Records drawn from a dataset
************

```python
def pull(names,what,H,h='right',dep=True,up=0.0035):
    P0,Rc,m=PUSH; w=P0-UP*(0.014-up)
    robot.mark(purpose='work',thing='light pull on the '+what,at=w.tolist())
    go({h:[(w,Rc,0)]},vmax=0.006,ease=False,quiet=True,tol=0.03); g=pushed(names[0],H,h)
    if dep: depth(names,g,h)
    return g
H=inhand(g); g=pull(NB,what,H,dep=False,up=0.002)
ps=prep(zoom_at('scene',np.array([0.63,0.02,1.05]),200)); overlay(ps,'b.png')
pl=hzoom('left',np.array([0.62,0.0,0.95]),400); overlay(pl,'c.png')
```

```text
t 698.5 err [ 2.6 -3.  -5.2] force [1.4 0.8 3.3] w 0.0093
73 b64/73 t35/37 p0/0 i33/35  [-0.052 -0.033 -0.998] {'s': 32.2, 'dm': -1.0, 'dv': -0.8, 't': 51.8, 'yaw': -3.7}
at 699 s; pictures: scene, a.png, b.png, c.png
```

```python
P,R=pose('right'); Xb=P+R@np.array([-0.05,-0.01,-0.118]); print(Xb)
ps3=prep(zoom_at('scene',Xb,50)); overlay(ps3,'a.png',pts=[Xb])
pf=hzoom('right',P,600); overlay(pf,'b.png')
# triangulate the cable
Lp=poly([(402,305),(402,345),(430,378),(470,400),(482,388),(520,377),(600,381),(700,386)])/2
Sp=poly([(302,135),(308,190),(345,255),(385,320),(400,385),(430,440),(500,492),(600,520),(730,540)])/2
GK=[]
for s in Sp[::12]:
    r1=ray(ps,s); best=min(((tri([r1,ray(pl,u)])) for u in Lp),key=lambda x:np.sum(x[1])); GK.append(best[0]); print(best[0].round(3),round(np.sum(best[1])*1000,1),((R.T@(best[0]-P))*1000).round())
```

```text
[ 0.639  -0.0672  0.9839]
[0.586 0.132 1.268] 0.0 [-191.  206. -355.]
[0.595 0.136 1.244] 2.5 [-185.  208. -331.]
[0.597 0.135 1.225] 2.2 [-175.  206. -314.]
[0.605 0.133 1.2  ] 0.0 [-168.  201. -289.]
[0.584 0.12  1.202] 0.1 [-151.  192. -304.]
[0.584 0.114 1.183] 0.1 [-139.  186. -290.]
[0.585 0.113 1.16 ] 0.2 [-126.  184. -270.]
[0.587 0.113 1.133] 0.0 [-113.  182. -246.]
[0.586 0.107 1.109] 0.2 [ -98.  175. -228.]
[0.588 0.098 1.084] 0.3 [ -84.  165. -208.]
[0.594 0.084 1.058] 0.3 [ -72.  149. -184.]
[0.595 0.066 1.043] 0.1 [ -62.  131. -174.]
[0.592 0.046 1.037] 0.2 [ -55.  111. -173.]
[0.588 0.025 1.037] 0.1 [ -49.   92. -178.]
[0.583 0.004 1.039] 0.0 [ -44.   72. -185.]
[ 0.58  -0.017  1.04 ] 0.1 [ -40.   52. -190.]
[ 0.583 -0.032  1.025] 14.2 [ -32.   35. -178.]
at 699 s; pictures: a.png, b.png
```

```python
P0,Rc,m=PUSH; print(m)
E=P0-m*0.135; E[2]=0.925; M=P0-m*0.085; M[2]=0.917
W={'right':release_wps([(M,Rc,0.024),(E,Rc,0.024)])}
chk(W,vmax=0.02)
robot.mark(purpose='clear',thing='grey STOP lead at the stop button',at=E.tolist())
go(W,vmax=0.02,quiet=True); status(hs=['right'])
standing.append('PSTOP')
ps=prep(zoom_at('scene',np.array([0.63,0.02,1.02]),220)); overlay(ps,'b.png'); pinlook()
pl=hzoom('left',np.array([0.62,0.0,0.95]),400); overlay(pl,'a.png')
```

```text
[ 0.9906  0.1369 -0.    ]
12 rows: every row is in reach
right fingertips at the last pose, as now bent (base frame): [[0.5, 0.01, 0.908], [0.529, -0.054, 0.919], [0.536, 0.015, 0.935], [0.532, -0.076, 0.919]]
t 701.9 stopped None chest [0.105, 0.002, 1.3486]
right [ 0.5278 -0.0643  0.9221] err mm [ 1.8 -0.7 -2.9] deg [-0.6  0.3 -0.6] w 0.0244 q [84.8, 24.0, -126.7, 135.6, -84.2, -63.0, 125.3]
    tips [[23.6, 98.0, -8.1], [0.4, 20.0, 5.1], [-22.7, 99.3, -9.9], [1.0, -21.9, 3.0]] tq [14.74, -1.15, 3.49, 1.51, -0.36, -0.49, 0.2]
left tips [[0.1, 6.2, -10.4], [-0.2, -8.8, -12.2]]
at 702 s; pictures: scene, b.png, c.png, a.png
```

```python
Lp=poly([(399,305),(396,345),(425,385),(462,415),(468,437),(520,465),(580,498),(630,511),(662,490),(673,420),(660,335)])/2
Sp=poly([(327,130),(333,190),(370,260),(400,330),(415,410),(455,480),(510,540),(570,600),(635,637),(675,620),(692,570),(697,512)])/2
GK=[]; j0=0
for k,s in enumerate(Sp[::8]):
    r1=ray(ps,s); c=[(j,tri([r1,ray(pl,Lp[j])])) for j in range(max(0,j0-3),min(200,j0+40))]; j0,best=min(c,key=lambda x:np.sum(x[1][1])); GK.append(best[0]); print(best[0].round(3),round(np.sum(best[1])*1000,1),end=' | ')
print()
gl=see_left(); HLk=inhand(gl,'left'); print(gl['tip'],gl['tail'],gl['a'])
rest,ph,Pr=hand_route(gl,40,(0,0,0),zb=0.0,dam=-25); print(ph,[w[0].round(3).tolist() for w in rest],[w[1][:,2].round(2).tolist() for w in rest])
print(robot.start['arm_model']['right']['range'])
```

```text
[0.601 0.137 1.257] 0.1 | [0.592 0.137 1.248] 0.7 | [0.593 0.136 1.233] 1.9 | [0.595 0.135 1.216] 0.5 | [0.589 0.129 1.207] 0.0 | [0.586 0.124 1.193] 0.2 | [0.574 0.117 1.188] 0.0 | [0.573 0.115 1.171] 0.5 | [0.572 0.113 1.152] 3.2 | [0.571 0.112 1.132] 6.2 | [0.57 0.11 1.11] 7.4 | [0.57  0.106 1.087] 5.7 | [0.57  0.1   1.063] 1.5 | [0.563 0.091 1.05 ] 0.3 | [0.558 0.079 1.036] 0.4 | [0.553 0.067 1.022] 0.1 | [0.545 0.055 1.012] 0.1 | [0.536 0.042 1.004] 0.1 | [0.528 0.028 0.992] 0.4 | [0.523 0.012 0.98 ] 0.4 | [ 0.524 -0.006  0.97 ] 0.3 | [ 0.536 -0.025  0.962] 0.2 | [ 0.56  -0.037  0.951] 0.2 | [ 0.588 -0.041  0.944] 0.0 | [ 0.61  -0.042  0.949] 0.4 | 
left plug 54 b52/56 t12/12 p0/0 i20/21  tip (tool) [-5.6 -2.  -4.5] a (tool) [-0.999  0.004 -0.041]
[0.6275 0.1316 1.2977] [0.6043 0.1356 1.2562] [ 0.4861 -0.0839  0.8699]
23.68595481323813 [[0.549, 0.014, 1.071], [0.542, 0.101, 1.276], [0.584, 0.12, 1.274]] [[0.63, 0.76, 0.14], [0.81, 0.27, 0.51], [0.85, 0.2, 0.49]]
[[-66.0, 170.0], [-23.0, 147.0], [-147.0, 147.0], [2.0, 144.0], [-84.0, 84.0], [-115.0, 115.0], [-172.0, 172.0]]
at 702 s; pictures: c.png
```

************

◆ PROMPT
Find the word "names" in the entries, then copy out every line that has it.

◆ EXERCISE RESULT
def pull(names,what,H,h='right',dep=True,up=0.0035):
    go({h:[(w,Rc,0)]},vmax=0.006,ease=False,quiet=True,tol=0.03); g=pushed(names[0],H,h)
    if dep: depth(names,g,h)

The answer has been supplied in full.